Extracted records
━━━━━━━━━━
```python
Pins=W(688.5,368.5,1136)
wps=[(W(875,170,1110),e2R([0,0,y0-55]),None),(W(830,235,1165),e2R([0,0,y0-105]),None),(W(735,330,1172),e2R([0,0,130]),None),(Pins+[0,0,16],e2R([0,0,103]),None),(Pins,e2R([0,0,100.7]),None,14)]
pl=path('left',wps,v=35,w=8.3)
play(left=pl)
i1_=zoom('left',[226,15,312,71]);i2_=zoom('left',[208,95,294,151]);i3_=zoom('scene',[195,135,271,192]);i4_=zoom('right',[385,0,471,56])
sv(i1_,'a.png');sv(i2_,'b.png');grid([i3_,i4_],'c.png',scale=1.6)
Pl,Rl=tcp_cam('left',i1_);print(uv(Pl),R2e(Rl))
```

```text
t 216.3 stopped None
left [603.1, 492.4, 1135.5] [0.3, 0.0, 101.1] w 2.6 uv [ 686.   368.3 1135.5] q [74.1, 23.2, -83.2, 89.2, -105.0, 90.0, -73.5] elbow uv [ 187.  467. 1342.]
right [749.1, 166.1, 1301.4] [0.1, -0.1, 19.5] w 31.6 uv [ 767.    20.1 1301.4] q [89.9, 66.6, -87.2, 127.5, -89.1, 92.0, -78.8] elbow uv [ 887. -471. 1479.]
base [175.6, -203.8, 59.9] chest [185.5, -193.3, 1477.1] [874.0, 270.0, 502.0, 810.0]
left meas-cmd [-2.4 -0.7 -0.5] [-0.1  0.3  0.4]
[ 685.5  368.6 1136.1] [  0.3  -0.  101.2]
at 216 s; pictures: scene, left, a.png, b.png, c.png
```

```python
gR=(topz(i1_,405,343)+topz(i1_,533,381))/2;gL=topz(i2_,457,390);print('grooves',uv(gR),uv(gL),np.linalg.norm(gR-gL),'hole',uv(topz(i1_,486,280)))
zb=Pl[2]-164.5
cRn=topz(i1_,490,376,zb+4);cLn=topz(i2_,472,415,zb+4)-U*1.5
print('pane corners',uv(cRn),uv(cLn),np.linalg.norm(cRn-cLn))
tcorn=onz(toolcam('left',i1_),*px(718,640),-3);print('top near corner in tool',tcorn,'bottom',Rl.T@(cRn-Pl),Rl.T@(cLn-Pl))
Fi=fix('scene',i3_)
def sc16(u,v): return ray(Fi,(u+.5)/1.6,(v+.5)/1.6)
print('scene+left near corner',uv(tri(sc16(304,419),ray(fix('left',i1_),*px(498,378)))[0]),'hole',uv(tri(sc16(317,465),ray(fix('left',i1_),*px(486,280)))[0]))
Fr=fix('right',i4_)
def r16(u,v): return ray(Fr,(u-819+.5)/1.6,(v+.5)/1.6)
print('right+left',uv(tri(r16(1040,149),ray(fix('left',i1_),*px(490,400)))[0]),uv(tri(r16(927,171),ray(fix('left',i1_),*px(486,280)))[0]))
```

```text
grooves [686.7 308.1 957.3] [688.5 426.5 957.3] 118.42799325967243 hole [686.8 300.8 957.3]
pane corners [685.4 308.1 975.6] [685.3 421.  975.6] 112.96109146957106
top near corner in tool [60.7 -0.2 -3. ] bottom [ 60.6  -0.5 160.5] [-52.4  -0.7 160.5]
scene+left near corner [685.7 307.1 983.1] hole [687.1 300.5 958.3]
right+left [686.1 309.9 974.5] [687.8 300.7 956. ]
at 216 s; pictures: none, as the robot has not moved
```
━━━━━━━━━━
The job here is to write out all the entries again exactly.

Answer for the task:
```python
Pins=W(688.5,368.5,1136)
wps=[(W(875,170,1110),e2R([0,0,y0-55]),None),(W(830,235,1165),e2R([0,0,y0-105]),None),(W(735,330,1172),e2R([0,0,130]),None),(Pins+[0,0,16],e2R([0,0,103]),None),(Pins,e2R([0,0,100.7]),None,14)]
pl=path('left',wps,v=35,w=8.3)
play(left=pl)
i1_=zoom('left',[226,15,312,71]);i2_=zoom('left',[208,95,294,151]);i3_=zoom('scene',[195,135,271,192]);i4_=zoom('right',[385,0,471,56])
sv(i1_,'a.png');sv(i2_,'b.png');grid([i3_,i4_],'c.png',scale=1.6)
Pl,Rl=tcp_cam('left',i1_);print(uv(Pl),R2e(Rl))
```

```text
t 216.3 stopped None
left [603.1, 492.4, 1135.5] [0.3, 0.0, 101.1] w 2.6 uv [ 686.   368.3 1135.5] q [74.1, 23.2, -83.2, 89.2, -105.0, 90.0, -73.5] elbow uv [ 187.  467. 1342.]
right [749.1, 166.1, 1301.4] [0.1, -0.1, 19.5] w 31.6 uv [ 767.    20.1 1301.4] q [89.9, 66.6, -87.2, 127.5, -89.1, 92.0, -78.8] elbow uv [ 887. -471. 1479.]
base [175.6, -203.8, 59.9] chest [185.5, -193.3, 1477.1] [874.0, 270.0, 502.0, 810.0]
left meas-cmd [-2.4 -0.7 -0.5] [-0.1  0.3  0.4]
[ 685.5  368.6 1136.1] [  0.3  -0.  101.2]
at 216 s; pictures: scene, left, a.png, b.png, c.png
```

```python
gR=(topz(i1_,405,343)+topz(i1_,533,381))/2;gL=topz(i2_,457,390);print('grooves',uv(gR),uv(gL),np.linalg.norm(gR-gL),'hole',uv(topz(i1_,486,280)))
zb=Pl[2]-164.5
cRn=topz(i1_,490,376,zb+4);cLn=topz(i2_,472,415,zb+4)-U*1.5
print('pane corners',uv(cRn),uv(cLn),np.linalg.norm(cRn-cLn))
tcorn=onz(toolcam('left',i1_),*px(718,640),-3);print('top near corner in tool',tcorn,'bottom',Rl.T@(cRn-Pl),Rl.T@(cLn-Pl))
Fi=fix('scene',i3_)
def sc16(u,v): return ray(Fi,(u+.5)/1.6,(v+.5)/1.6)
print('scene+left near corner',uv(tri(sc16(304,419),ray(fix('left',i1_),*px(498,378)))[0]),'hole',uv(tri(sc16(317,465),ray(fix('left',i1_),*px(486,280)))[0]))
Fr=fix('right',i4_)
def r16(u,v): return ray(Fr,(u-819+.5)/1.6,(v+.5)/1.6)
print('right+left',uv(tri(r16(1040,149),ray(fix('left',i1_),*px(490,400)))[0]),uv(tri(r16(927,171),ray(fix('left',i1_),*px(486,280)))[0]))
```

```text
grooves [686.7 308.1 957.3] [688.5 426.5 957.3] 118.42799325967243 hole [686.8 300.8 957.3]
pane corners [685.4 308.1 975.6] [685.3 421.  975.6] 112.96109146957106
top near corner in tool [60.7 -0.2 -3. ] bottom [ 60.6  -0.5 160.5] [-52.4  -0.7 160.5]
scene+left near corner [685.7 307.1 983.1] hole [687.1 300.5 958.3]
right+left [686.1 309.9 974.5] [687.8 300.7 956. ]
at 216 s; pictures: none, as the robot has not moved
```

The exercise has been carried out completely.